Why This Project


Tsisnaasjini' is the Navajo name for Mount Blanca. Also known as the Sacred Mountain of the East, Blanca is one of the four directional mountains that mark the boundaries of the Navajo Nation.

Sunday, March 31, 2013

Monday, March 18, 2013

When Nothing is There


These lines from a poem in Mary Oliver's recent collection reminded me why I love this place so much:
I go out
to the pale dunes, to look over
the empty spaces
of the wilderness. 
For something is there,
something is there when nothing is there but itself,
that is not there when anything else is. 
*   *   * 
from "Extending the Airport Runway"
in A Thousand Mornings
Mary Oliver, Penguin Press 2012 

From the perspective of a culture that revolves around cycles of building and manufacturing alternating with cycles of consuming and discarding, it does seem that there's nothing out here. It's not even a very good place for recreation.
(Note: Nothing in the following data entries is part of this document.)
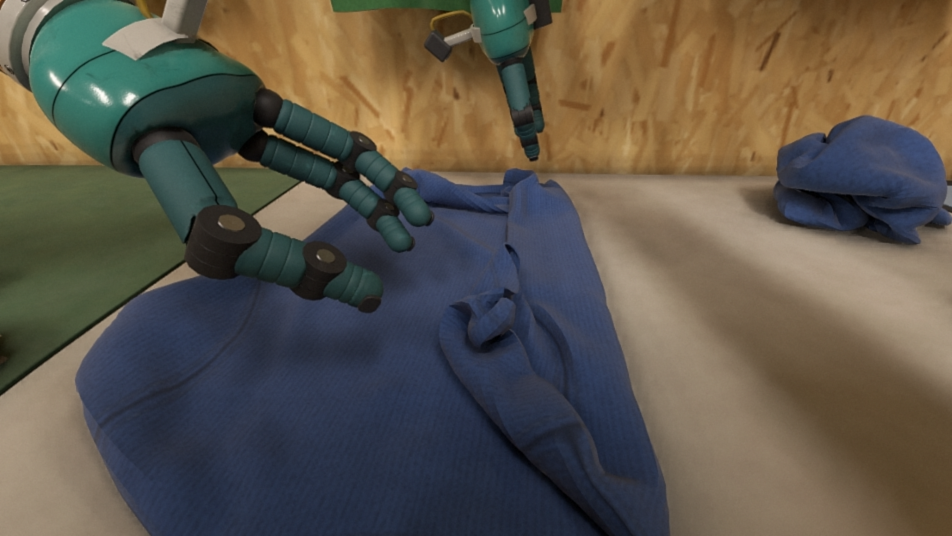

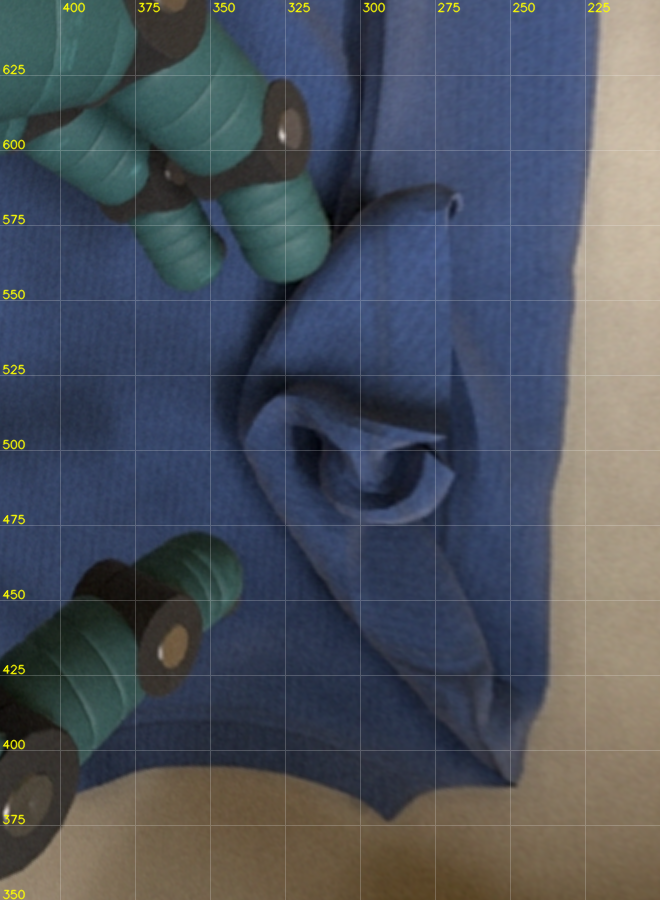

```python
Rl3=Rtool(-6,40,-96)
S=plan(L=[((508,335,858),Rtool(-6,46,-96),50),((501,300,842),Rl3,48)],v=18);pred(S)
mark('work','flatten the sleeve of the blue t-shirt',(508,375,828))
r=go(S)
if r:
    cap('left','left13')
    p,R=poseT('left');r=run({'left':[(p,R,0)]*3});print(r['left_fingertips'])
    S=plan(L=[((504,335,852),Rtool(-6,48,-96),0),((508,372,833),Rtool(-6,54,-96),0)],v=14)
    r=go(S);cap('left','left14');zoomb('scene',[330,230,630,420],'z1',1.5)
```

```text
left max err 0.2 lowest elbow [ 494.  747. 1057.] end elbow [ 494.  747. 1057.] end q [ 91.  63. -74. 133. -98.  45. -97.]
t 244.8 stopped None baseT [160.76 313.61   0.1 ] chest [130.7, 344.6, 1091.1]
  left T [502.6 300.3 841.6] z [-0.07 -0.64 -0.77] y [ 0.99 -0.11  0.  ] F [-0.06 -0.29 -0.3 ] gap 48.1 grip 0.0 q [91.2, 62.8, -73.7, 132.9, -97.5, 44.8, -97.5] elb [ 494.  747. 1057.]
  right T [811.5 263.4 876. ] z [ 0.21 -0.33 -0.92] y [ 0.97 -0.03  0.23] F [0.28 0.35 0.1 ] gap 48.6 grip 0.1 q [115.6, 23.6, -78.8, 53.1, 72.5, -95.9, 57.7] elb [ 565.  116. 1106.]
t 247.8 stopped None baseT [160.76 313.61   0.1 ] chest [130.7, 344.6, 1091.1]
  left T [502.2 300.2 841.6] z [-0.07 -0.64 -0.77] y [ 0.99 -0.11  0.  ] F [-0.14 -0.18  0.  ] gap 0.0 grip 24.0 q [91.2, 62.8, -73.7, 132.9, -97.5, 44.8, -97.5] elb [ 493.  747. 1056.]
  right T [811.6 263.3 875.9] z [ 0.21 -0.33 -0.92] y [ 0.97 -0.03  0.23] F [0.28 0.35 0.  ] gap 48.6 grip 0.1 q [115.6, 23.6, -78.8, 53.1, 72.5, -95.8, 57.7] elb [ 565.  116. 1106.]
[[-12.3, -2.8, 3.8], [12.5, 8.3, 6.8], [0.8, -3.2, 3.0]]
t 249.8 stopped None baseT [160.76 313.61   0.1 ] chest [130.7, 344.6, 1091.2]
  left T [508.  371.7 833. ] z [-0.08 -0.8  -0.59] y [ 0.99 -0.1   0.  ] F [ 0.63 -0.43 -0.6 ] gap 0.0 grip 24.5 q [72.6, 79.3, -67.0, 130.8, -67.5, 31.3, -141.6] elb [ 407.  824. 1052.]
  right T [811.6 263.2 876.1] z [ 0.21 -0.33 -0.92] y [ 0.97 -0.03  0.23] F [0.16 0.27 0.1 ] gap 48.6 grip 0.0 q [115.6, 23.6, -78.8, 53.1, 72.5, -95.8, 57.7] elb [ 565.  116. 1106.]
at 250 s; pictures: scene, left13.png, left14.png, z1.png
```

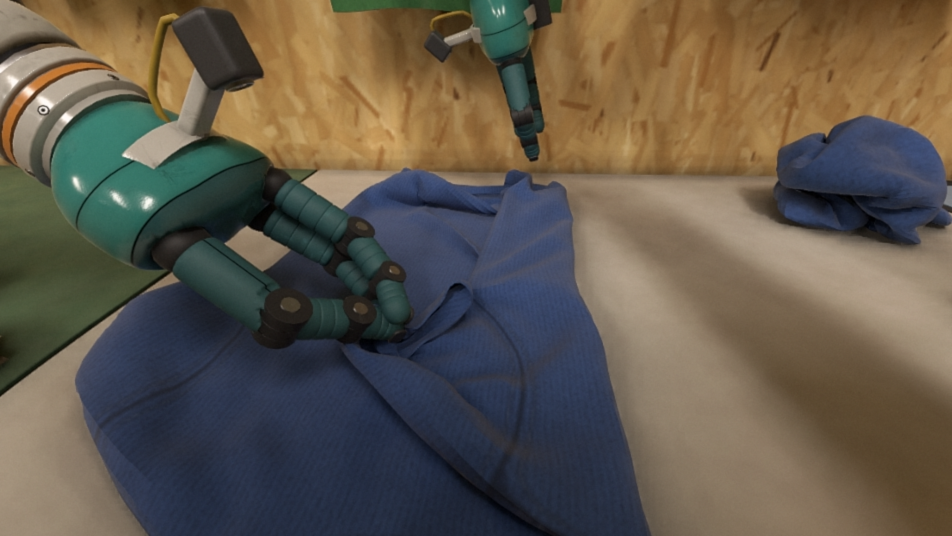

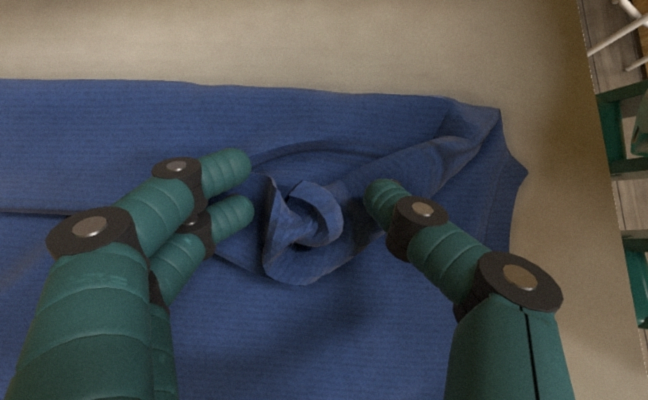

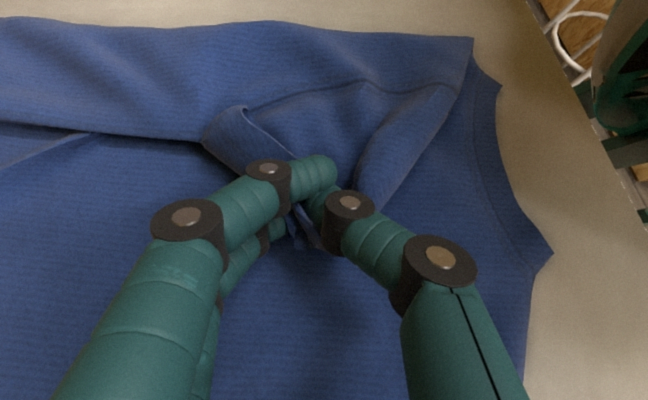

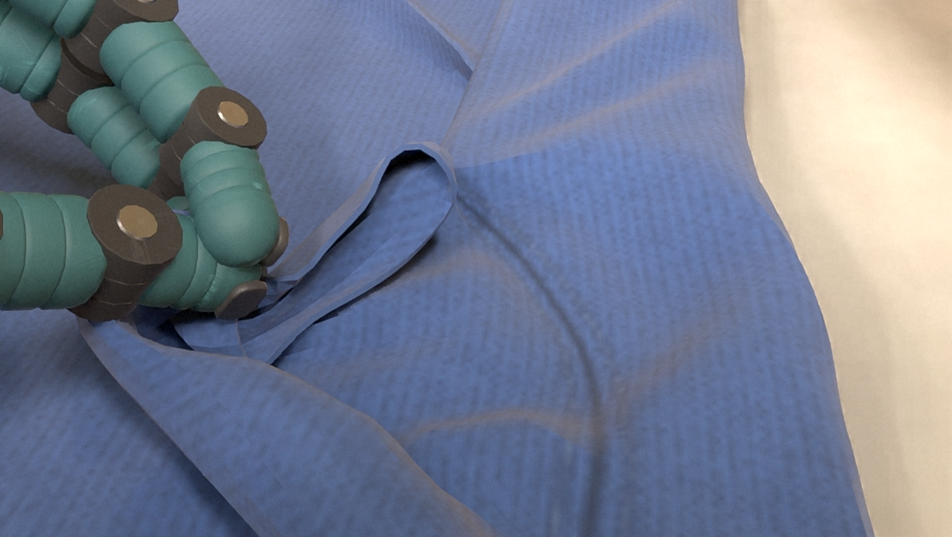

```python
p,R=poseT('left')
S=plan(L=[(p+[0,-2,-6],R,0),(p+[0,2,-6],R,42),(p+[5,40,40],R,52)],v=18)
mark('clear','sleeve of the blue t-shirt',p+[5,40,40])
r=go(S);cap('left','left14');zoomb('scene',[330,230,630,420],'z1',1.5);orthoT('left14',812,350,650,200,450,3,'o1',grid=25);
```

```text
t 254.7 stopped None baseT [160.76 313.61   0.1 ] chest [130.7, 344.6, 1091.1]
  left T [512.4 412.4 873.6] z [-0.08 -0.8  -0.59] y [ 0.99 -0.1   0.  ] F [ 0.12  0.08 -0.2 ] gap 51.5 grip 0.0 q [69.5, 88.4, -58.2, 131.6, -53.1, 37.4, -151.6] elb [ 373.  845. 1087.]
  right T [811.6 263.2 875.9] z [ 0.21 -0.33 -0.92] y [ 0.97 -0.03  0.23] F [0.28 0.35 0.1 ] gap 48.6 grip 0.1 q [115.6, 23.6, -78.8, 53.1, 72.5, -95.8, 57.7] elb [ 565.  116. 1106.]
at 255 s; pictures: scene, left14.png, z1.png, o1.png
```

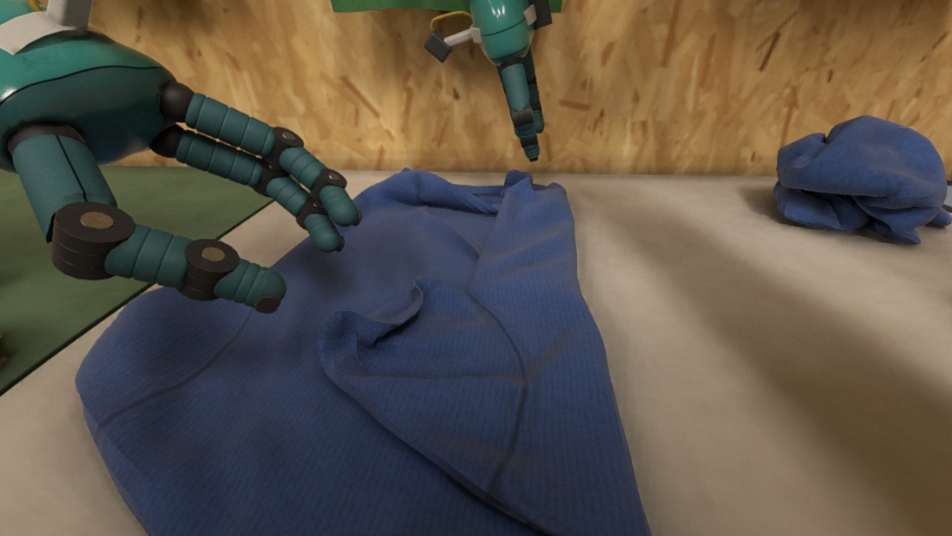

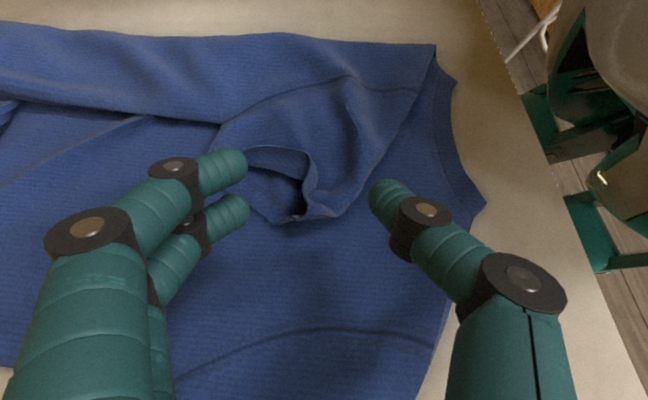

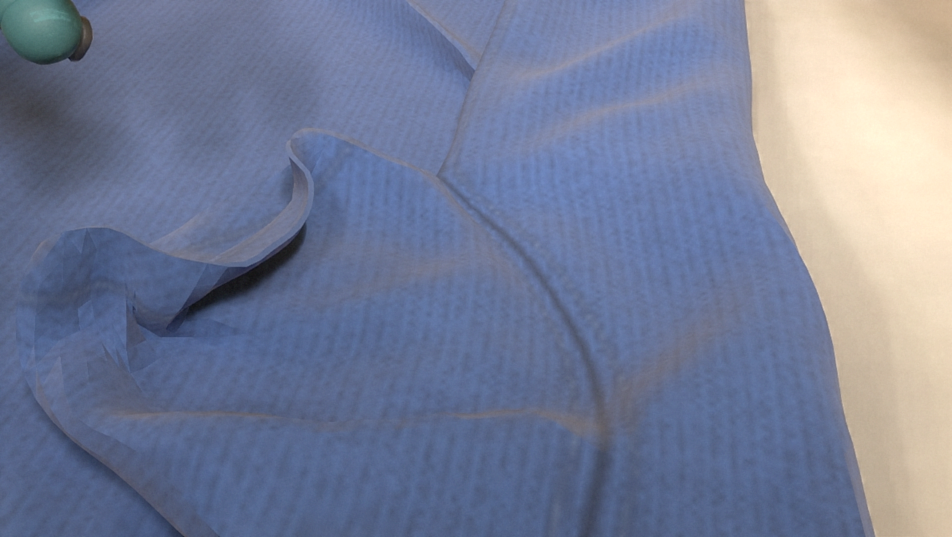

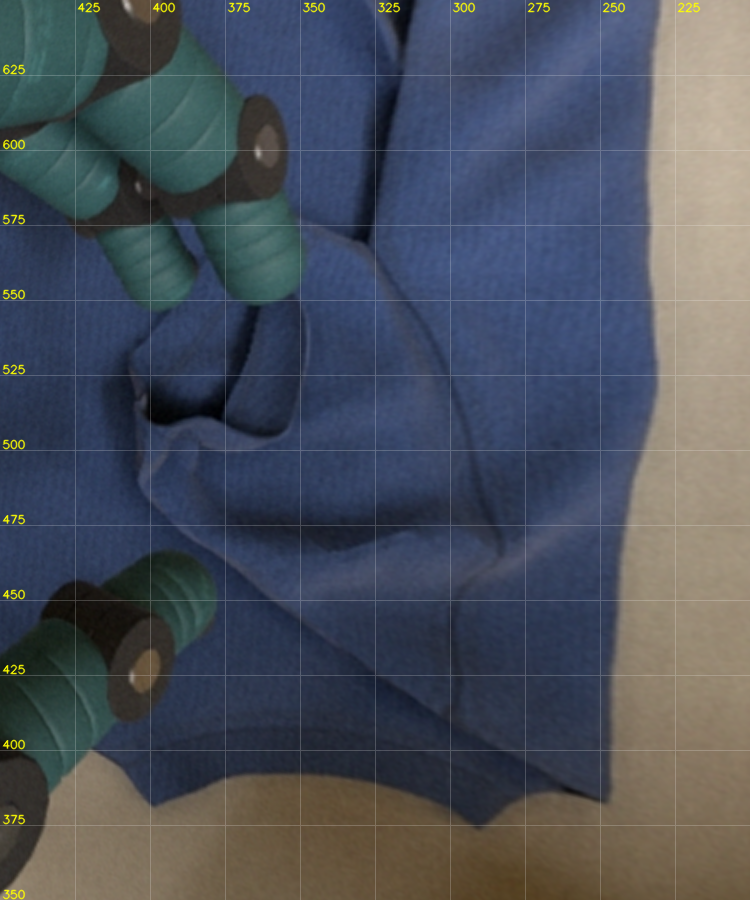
One of our "neighbors" set up a tent on their property the summer before last, apparently hoping to enjoy a little fishing and camping. They left the tent in place when they went home, and it quickly blew down, exposing the belongings they'd left to the sun, the wind and the scavengers who haunt Blanca Flats. When they returned a month or two later, they set up a pre-fab shed. The shed lasted for awhile before it finally gave in to the wind and fell apart.

Jake and Shelby have always loved to sniff around the remains of that place. There were apparently a couple of canine guests on the property at one time, and our dogs are either attracted to the scents they left behind or to the burned traces of a barbecue. When I walk with them down that road, I always have trouble dragging them away. A few days ago, just to see what the dogs found so enthralling, I went to explore the site.

There's nothing there now but a big hole in the ground, where the people have set up an impromptu landfill. A faded black sofa inhabits the landfill, along with the discarded toilet that seems to be an obligatory part of the landscape around here (there's one of those on our property, too, left by the previous owner). So this parcel of property has devolved from a campsite to a storage space to a dump.

Why do some people think that in landscapes like this, where nothing is there to appeal to the building/consuming mind, the only acceptable alternative is to use the land for waste disposal? It's more than just a practical decision, I think; it's an act of contempt, a gesture of resentment against a land that didn't welcome them on their own terms.